In September 2015, at the Wait, What? forum hosted by DARPA at the America’s Center Convention Complex in St. Louis, Missouri, presenters spoke eloquently about emerging technologies and their potential to radically change the world – but one speaker in particular held the audience spellbound. Kenneth Dwyer, a U.S. Army Green Beret, told the story of what happened on Aug. 19, 2006, when his combined Special Forces-Afghan National Army patrol was ambushed by more than 100 heavily armed enemy combatants at a bazaar in a central Afghanistan village. In the back of a Humvee, while Dwyer was helping a turret gunner reload, a rocket-propelled grenade (RPG) detonated near his left hand, blowing it off at the wrist, and shrapnel ripped into his face and neck, perforating his trachea and esophagus. Dwyer lost his left eye, and many of his teeth, but the injury that threatened to kill him was high on his right arm, where shrapnel had ripped open his brachial artery.
Dwyer credited his survival first and foremost to his fellow service members: “If not for the courage and heroism, the training and the capability, of my team sergeant and my 18 Delta Special Forces medic being able to fight their way through about 75 meters of uncovered terrain through heavy enemy fire to get to my position,” he said, “then I wouldn’t be here today.”
But the story Dwyer wanted to tell wasn’t about himself, he said. “It was more importantly about my recovery, and how science and technology developments from 10 to 15 to 20 years ago not only saved my life, but allowed me to continue to serve my country.”
Dwyer showed the audience a picture of himself in his hospital bed after he’d been sent home to Walter Reed Army Medical Center, an image of a young bearded man with a bandaged left eye and arm. He’s breathing through a tracheal tube just above his collarbone. His face and his right arm are red, scuffed, and scabby. But his torso is immaculate; it looks as if he’s wearing a vest made of unblemished skin.
“Everything that was covered by my body armor,” he said, “everything inside my arms, from my neck down to my abdomen – and you can’t see it, but everything above my eyebrows, my head – are completely clean.”
The story Dwyer wanted to tell wasn’t about himself, he said. “It was more importantly about my recovery, and how science and technology developments from 10 to 15 to 20 years ago not only saved my life, but allowed me to continue to serve my country.”
The helmet and vest that saved Dwyer’s brain and vital organs from an RPG are the fruits of DARPA-sponsored research that began in the 1990s and continues today in the agency’s Soldier Protection Systems program, which is driven to innovative extremes by the increasing lethality of enemy ballistic and blast weapons.
Dwyer’s own resilience was the key factor in his decision to return to service, but during his presentation, he gave credit to a man in the audience: Fred Downs Jr., a veteran who’d lost his own left arm to an antipersonnel mine in Vietnam at the age of 23. Downs, who at the time was director of the VA’s Prosthetics and Sensory Aids Service, went to visit Dwyer personally at the hospital. Said Dwyer, “I remember being motivated by the things Mr. Downs had been able to accomplish in his life regardless of the loss of limb.”

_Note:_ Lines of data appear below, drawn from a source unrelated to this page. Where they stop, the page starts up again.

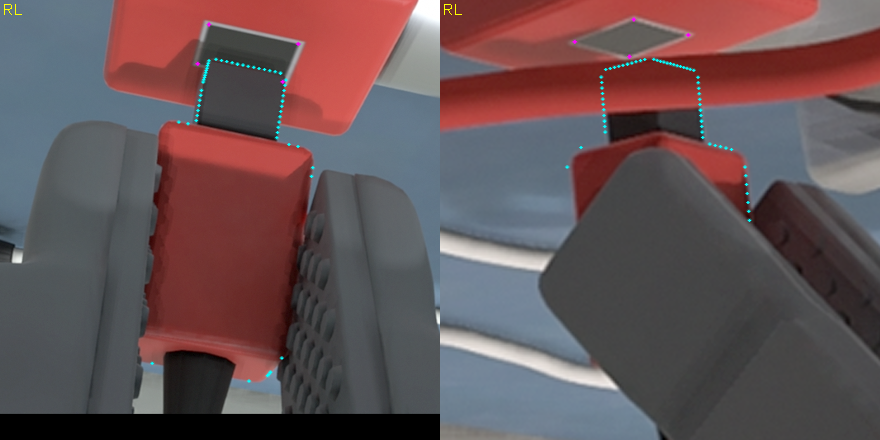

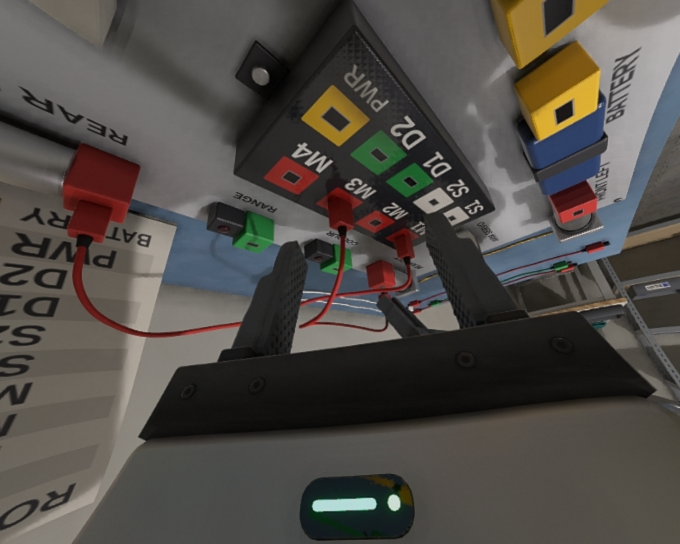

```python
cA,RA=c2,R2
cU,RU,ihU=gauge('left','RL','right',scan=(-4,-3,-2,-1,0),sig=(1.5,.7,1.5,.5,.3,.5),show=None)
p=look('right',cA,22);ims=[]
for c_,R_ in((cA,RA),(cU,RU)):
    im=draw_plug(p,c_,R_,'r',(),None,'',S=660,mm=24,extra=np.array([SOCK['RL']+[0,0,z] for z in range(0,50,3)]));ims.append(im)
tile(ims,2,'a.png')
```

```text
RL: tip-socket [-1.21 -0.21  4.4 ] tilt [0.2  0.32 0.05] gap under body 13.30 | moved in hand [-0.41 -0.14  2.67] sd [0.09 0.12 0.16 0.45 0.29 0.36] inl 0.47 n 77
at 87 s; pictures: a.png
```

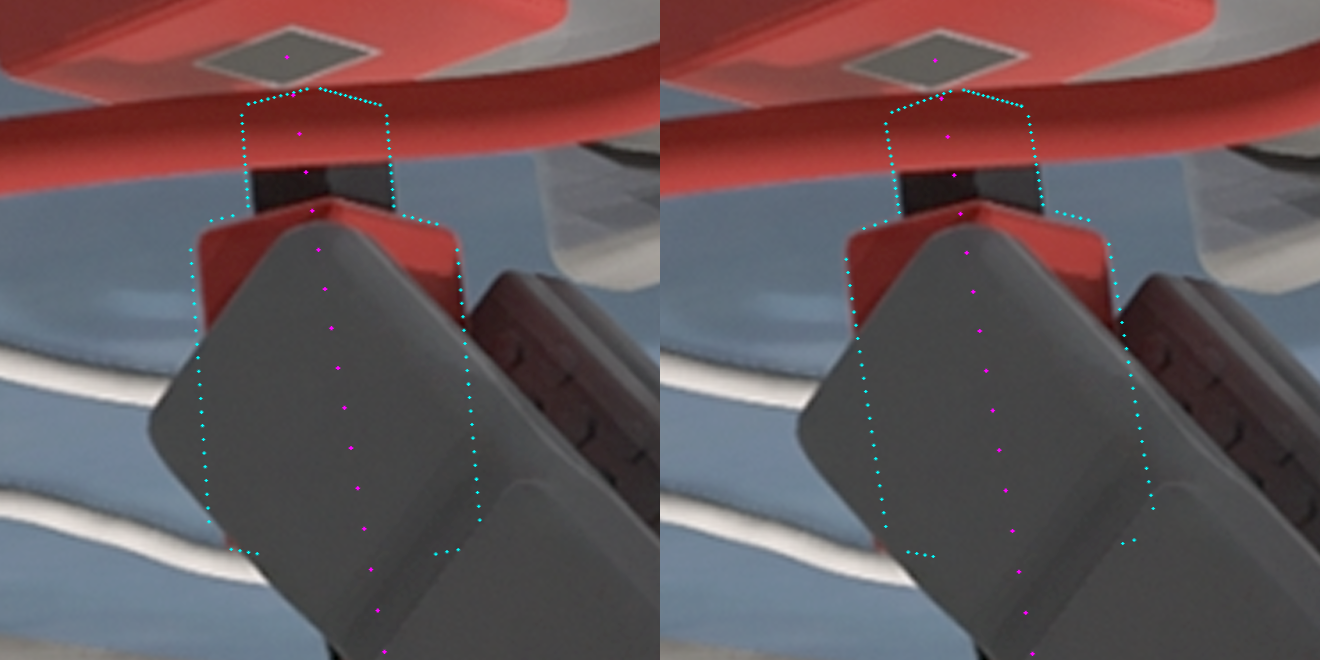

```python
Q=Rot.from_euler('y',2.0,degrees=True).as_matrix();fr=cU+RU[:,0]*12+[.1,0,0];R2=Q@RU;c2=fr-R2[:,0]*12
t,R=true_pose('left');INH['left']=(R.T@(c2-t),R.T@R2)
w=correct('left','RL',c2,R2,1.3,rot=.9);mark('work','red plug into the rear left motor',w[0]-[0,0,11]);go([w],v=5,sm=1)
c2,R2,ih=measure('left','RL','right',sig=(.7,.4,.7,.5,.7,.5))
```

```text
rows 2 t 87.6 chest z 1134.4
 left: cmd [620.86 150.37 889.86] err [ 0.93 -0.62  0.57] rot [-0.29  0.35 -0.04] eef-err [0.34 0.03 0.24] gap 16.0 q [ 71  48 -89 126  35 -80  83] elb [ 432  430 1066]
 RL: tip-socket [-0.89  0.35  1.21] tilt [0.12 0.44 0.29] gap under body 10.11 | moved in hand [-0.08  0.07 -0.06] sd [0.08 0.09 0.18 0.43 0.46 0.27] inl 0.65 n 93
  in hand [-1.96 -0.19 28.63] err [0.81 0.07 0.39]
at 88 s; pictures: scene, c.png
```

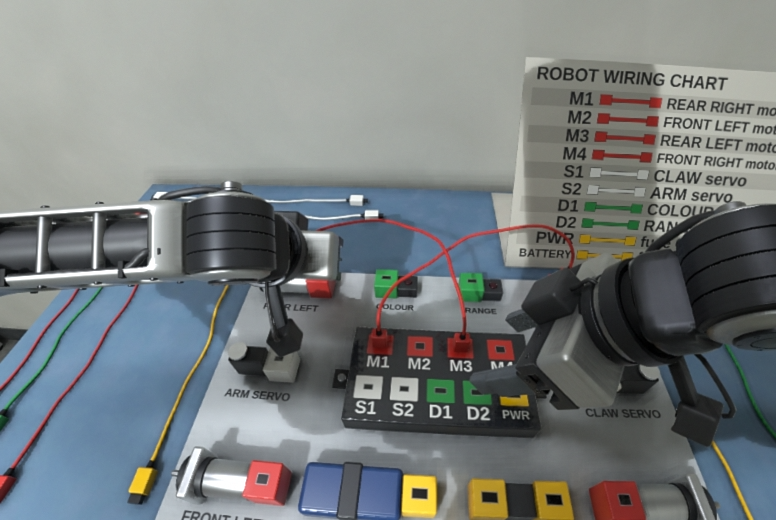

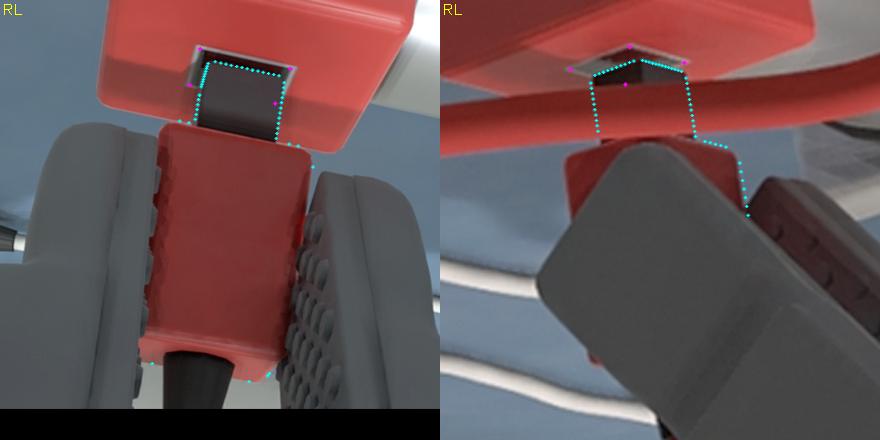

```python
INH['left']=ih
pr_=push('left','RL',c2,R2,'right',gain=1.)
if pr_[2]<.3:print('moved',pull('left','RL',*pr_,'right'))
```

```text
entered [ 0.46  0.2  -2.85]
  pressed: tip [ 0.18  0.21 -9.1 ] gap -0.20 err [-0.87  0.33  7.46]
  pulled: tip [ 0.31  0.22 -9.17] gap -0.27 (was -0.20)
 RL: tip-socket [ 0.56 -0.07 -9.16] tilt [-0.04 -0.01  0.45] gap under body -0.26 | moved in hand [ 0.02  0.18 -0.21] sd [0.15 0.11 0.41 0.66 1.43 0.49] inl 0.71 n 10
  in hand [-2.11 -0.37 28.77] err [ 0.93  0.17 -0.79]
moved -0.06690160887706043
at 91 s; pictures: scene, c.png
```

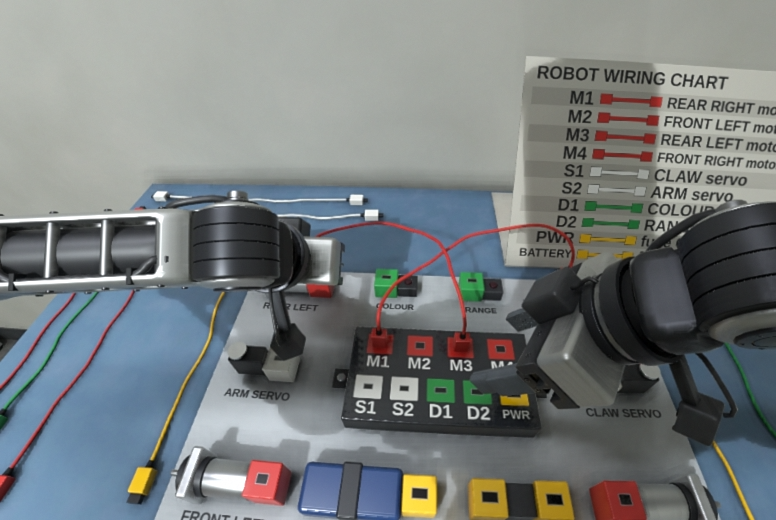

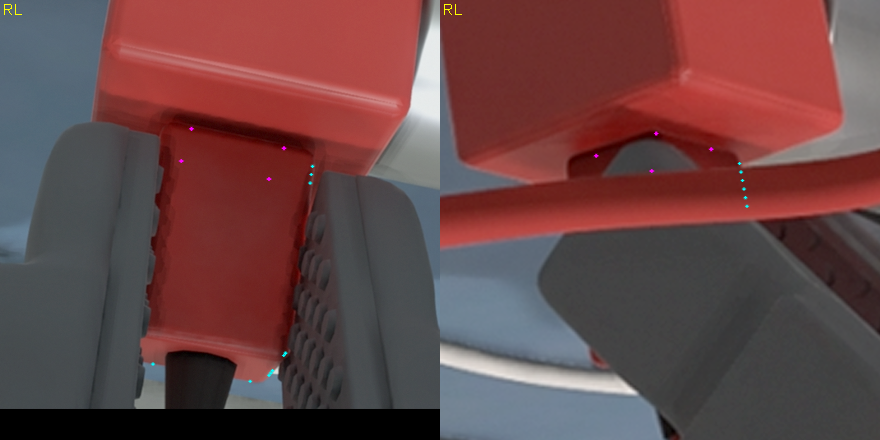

Dwyer’s eventual return to jumping out of airplanes and firing weapons was enabled by prosthetics that provided him with dexterity far beyond the static stump-and-socket limbs of the past. When Downs stood to acknowledge Dwyer’s thanks in St. Louis, he showed off his own prosthetic arm, the LUKE arm, originally developed under the sponsorship of DARPA’s Revolutionizing Prosthetics program, launched in 2006 to improve quality of life for the growing number of Iraq and Afghanistan veterans who were surviving their battlefield injuries limb amputations. A modular, battery-powered robotic arm, the LUKE system enables precise arm and hand movements, allowing users to turn a key or use power tools.
After years of testing and optimization in a DARPA/Veterans Administration collaboration, the LUKE system was cleared for commercial-scale manufacture in 2016 by the Food and Drug Administration. In June 2017, the first two LUKE arm systems were prescribed to veterans, one of whom was Downs. Meanwhile, DARPA’s work on prosthetics continues through several programs aimed at adding more functionality to robotic arms, enabling a sense of touch and connecting directly with the brain’s motor cortex to control movements. “The technology today,” Dwyer said, “is going to push forward to the point where … people will be able to do what we’ve never imagined, even after injuries.”
Speeding Up the Refresh Rate
The technologies that saved Dwyer’s life and aided his recovery were nurtured from concept to capability by DARPA program managers. Since its inception 60 years ago, DARPA’s mission has been to ensure the United States is the nation imposing technological surprises on its adversaries, rather than the other way around. For several reasons, meeting that mission – transitioning technology out of the laboratory and into the field, where it can make a difference for people like Dwyer – is more of a challenge today than in the past.